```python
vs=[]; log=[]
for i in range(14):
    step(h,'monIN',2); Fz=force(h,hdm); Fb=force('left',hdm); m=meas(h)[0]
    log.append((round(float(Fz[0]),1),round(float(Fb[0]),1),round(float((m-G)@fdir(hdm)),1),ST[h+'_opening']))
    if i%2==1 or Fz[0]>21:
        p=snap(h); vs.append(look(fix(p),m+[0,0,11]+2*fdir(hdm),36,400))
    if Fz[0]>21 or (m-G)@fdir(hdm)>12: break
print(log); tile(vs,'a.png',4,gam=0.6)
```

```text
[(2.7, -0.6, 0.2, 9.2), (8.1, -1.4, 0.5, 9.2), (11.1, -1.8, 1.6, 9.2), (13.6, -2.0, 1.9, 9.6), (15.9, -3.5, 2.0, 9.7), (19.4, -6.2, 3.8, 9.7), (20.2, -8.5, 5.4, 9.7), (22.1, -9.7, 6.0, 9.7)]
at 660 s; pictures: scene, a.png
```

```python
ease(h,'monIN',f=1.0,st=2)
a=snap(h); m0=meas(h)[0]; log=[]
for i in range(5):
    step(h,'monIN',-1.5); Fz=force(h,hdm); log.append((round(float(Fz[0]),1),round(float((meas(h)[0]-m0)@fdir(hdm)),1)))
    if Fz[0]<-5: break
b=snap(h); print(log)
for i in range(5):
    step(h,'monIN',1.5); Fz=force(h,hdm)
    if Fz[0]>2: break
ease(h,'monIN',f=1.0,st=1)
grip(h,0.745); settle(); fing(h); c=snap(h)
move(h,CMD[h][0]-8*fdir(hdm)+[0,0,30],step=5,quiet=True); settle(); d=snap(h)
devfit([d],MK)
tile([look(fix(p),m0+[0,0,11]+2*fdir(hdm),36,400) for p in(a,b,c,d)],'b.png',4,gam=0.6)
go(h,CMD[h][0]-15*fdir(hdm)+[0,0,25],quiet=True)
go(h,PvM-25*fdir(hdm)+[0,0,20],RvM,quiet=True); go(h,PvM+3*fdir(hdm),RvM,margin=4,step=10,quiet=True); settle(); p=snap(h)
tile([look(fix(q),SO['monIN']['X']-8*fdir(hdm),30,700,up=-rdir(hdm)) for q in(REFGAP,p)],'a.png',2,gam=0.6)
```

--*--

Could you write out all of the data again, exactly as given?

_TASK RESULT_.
```python
vs=[]; log=[]
for i in range(14):
    step(h,'monIN',2); Fz=force(h,hdm); Fb=force('left',hdm); m=meas(h)[0]
    log.append((round(float(Fz[0]),1),round(float(Fb[0]),1),round(float((m-G)@fdir(hdm)),1),ST[h+'_opening']))
    if i%2==1 or Fz[0]>21:
        p=snap(h); vs.append(look(fix(p),m+[0,0,11]+2*fdir(hdm),36,400))
    if Fz[0]>21 or (m-G)@fdir(hdm)>12: break
print(log); tile(vs,'a.png',4,gam=0.6)
```

```text
[(2.7, -0.6, 0.2, 9.2), (8.1, -1.4, 0.5, 9.2), (11.1, -1.8, 1.6, 9.2), (13.6, -2.0, 1.9, 9.6), (15.9, -3.5, 2.0, 9.7), (19.4, -6.2, 3.8, 9.7), (20.2, -8.5, 5.4, 9.7), (22.1, -9.7, 6.0, 9.7)]
at 660 s; pictures: scene, a.png
```

```python
ease(h,'monIN',f=1.0,st=2)
a=snap(h); m0=meas(h)[0]; log=[]
for i in range(5):
    step(h,'monIN',-1.5); Fz=force(h,hdm); log.append((round(float(Fz[0]),1),round(float((meas(h)[0]-m0)@fdir(hdm)),1)))
    if Fz[0]<-5: break
b=snap(h); print(log)
for i in range(5):
    step(h,'monIN',1.5); Fz=force(h,hdm)
    if Fz[0]>2: break
ease(h,'monIN',f=1.0,st=1)
grip(h,0.745); settle(); fing(h); c=snap(h)
move(h,CMD[h][0]-8*fdir(hdm)+[0,0,30],step=5,quiet=True); settle(); d=snap(h)
devfit([d],MK)
tile([look(fix(p),m0+[0,0,11]+2*fdir(hdm),36,400) for p in(a,b,c,d)],'b.png',4,gam=0.6)
go(h,CMD[h][0]-15*fdir(hdm)+[0,0,25],quiet=True)
go(h,PvM-25*fdir(hdm)+[0,0,20],RvM,quiet=True); go(h,PvM+3*fdir(hdm),RvM,margin=4,step=10,quiet=True); settle(); p=snap(h)
tile([look(fix(q),SO['monIN']['X']-8*fdir(hdm),30,700,up=-rdir(hdm)) for q in(REFGAP,p)],'a.png',2,gam=0.6)
```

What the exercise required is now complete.